In my case, I am a person with a pretty full set of autistic characteristics, and I am aware of how little other people's sufferings and feelings impact me. I am not a sympathetic person. I do for instance greatly deplore the vicious October 7 attacks on innocent Israelis by a deranged Palestinian minority but I cannot FEEL anything about that event.
But on the other hand I have always been generous to others in some ways. At present I give roughly half of my disposable income to a charitable cause while living a generally frugal personal life. I have long given away a large slice of my income
So there is clearly a possibility of mistaking the two traits and unwinding any confusion depends on looking at other characteristics of the person
Another potential confusion is the way I drive. I am a "demon" driver and that could be mistaken for psychopathic carelessness. But it is an item of pride to me that in 60 years of driving I have never hurt myself or anyone else. I just work with fine margins, that's all. I have been known to give my passengers the shakes however
So again, things that may look the same may in fact be fundamentally different
This very post is an instance of autistic behaviour. It is common for autistics to be unusually self-revealing. Psychopaths, on the other hand, tend to be devious and to "fake good"
Professor Simon Baron-Cohen is an acknowledged authority on autism and he argues that calling it a "disorder" is wrong.
https://acamh.onlinelibrary.wiley.com/doi/10.1111/jcpp.12703
Like some of the people mentioned in the article linked below I am inclined to think it can be a gift, or even a "superpower"
I commented on that article a few days ago
https://pcwatch.blogspot.com/2024/04/beautiful-minds-inside-identity.html
6 April, 2024
Am I a Christian?
I follow Carnap in thinking that metaphysical statements are not even meaningful, let alone right or wrong. Yet I sometimes call myself a Christian. Why? Because I try to live a Christian life. I do get rewards when I do the Christian thing in a situation. It's rather wonderful how often and sometimes how promptly kind, forgiving and generous behavior is rewarded
I will mention just one small and rather amusing example of such an occasion.
I was working in a Real Estate office when one of the salesmen began abusing me for something I had said. In reply I said: "Mea culpa, mea maxima culpa". I accepted blame in accordance with Matthew chapter 5 but I did it in Latin.
He was however an older Catholic who remembered the Latin mass so understood what I said and was amused by it. So he instantly went from condemning to laughing. Others nearby said frantically, "What did he say? , What did he say?" They thought I had used some sort of magic spell to get such an abrupt change in him, which, in a way, I had
3 April, 2024
One of my alien episodes
I probably should not put this up as it is a sort of boasting and boasting is never wise.

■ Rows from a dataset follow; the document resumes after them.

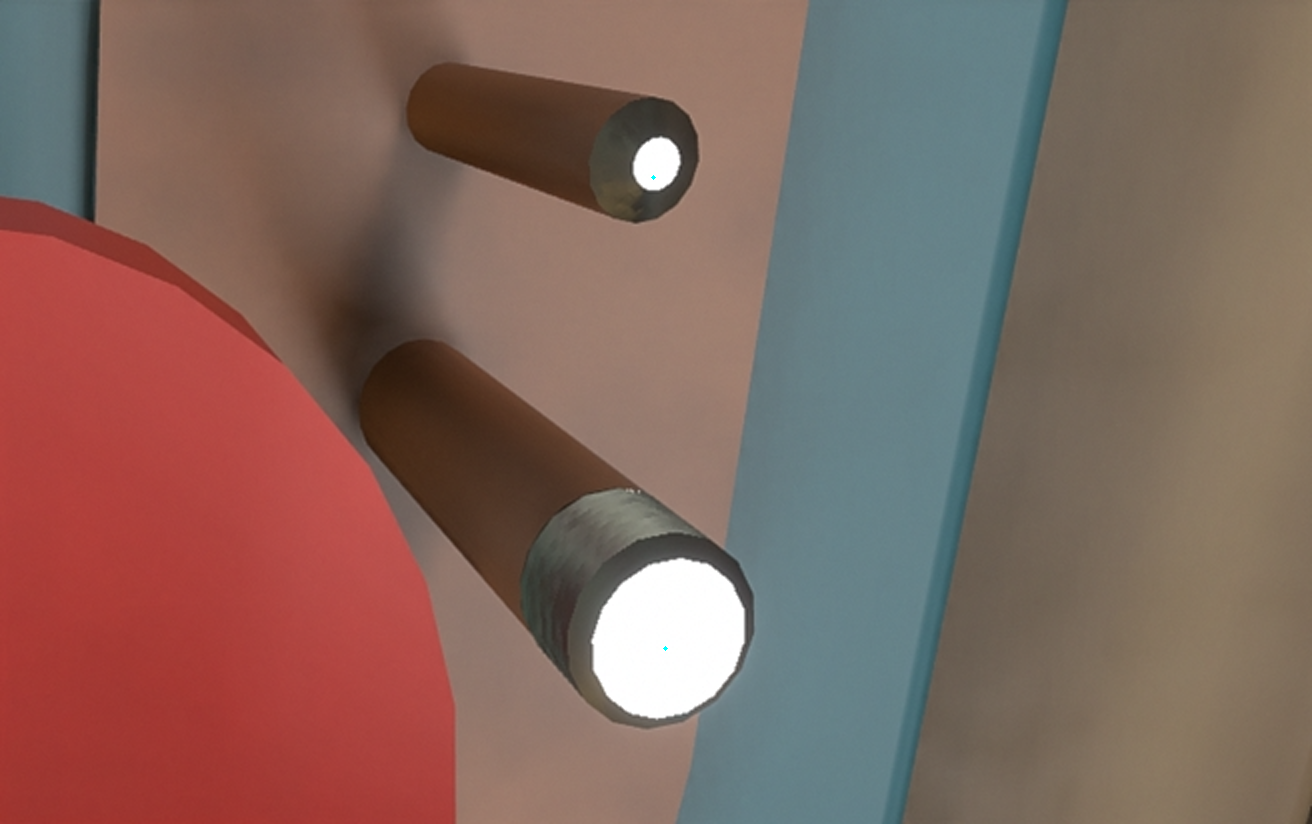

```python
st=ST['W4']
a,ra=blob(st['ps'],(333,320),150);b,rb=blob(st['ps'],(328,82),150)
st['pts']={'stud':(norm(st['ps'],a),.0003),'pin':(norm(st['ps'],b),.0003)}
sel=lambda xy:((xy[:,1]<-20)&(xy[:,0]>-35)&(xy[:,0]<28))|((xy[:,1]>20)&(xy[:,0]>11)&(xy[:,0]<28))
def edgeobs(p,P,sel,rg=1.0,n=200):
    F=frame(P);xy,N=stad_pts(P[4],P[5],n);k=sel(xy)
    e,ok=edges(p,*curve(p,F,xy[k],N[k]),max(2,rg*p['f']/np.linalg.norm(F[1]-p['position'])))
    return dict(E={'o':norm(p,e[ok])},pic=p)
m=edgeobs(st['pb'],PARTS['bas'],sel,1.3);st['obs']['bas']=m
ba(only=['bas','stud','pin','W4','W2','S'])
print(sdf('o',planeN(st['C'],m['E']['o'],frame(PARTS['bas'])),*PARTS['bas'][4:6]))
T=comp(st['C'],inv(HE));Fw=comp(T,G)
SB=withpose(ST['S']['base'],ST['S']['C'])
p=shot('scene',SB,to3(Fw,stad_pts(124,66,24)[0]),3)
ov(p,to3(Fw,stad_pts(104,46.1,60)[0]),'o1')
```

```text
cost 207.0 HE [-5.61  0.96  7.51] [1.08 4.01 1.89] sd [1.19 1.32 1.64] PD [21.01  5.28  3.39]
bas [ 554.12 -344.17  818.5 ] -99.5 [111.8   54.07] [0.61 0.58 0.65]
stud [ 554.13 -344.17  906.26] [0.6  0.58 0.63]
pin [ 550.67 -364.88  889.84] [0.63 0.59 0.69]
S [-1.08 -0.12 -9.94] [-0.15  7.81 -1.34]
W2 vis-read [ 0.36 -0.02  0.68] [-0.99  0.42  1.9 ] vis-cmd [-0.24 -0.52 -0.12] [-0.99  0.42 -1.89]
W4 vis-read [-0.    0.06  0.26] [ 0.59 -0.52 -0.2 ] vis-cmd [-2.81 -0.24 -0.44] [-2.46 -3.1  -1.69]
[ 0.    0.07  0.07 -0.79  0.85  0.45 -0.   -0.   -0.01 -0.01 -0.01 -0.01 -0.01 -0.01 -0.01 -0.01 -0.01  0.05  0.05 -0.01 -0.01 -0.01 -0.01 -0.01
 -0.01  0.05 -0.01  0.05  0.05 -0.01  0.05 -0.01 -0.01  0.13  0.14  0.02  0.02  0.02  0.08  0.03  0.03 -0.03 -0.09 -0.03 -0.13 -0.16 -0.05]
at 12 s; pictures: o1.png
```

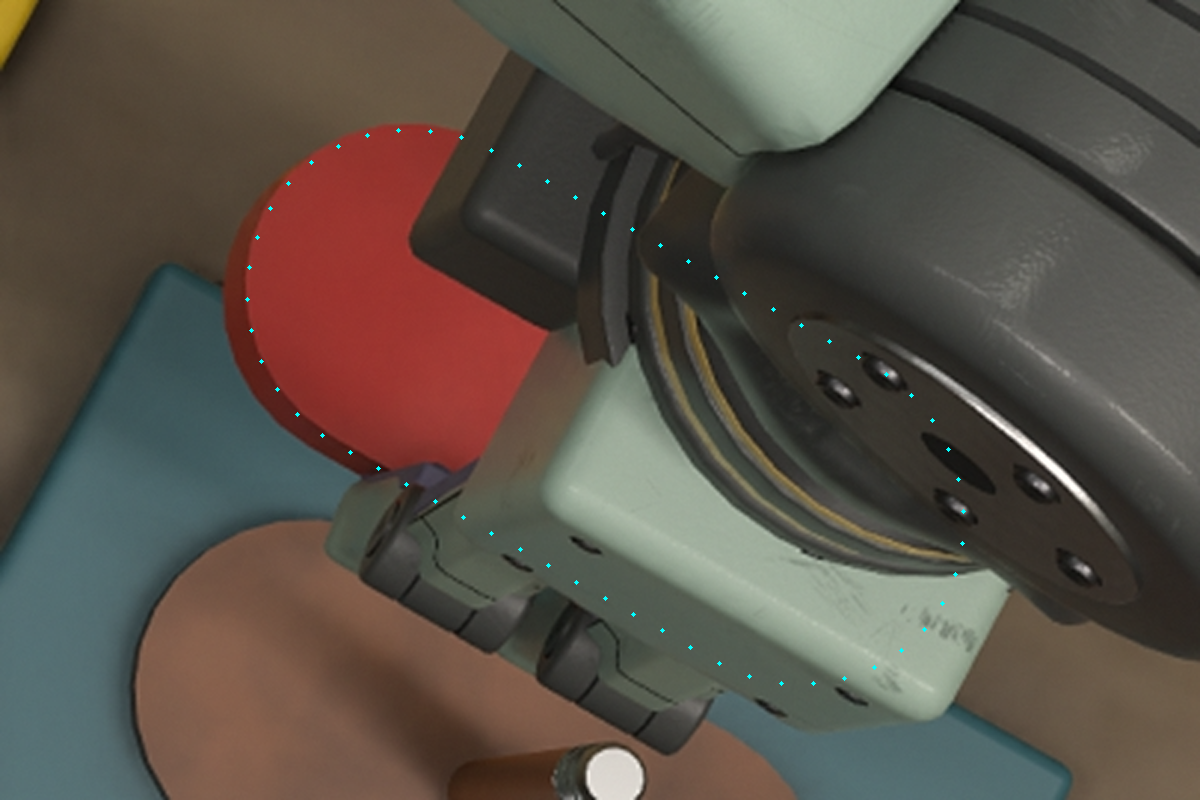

But it is too amusing to remain unmentiond.
When I was teaching at the university of NSW, I was also in my spare time doing rather a lot of property renovations. It was mainly a hobby for me. I liked to see how much better I could make a run-down property look. And it did increase the amount of rent I could ask. But it did make some perfectly legal tax breaks available to me. So much so that in some years I paid no income tax
I then did something that most people do not know you can do. I wrote to the tax man and said that I expected my record of having no net taxable income to continue and would he therefore write to the university paymaster and tell him to stop deducting tax from my university pay. And he did so.

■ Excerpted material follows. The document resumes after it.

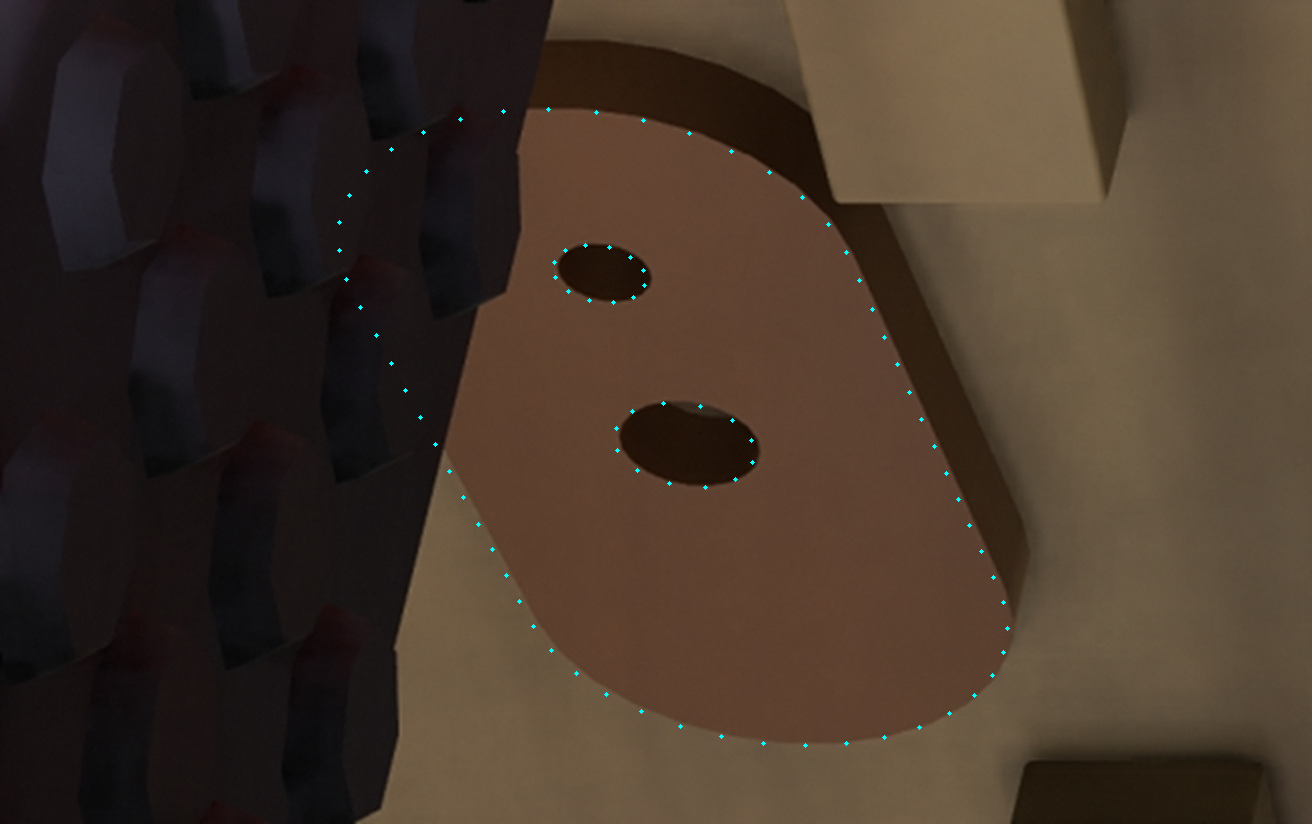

So when I got my first pay with no tax taken out I was rather pleased and mentioned it to someone else in the school. The word of course got around and my colleagues were stunned. How the Devil did I manage that? They had never heard of such a thing and could hardlly comprehend it. It seemed uncannily clever to them.
I gather that they were not well pleased to have someone so alien among them
1 April
My life as an alien
Being non-neurotypical can have both negatives and positives. My negatives: I have no interest in sport, no interest in dancing, no interest in the great outdoors and I really don't understand what scenery is all about. I have watched very few movies in my life and almost never watch TV. I find popular music unpleasant. I greatly dislike crowds and meetings and have mostly managed to avoid both. So it is clear that I am so far outside the norm that I might as well be an alien from outer space.
But I am outside the norm in positive ways too. Being a high-functioning autistic brings a high IQ with it and high IQ solves almost all problems. I have been rather successful in both academe and in business. I wrote my Ph.D. dissertation in 6 weeks (average is 3 years) and I made enough money to retire when I was 39.
But I think relationships are the most important thing in life and my record there is a bit debatable. I have been married 4 times so there are some wonderful women who will even go to bed with an alien if he is very self-confidant and laughs a lot. But 4 marriages have also led to 4 divorces so that is a failure. But is it? I regard all 4 marriages as successes. I learnt a lot from all 4 and enjoyed all 4.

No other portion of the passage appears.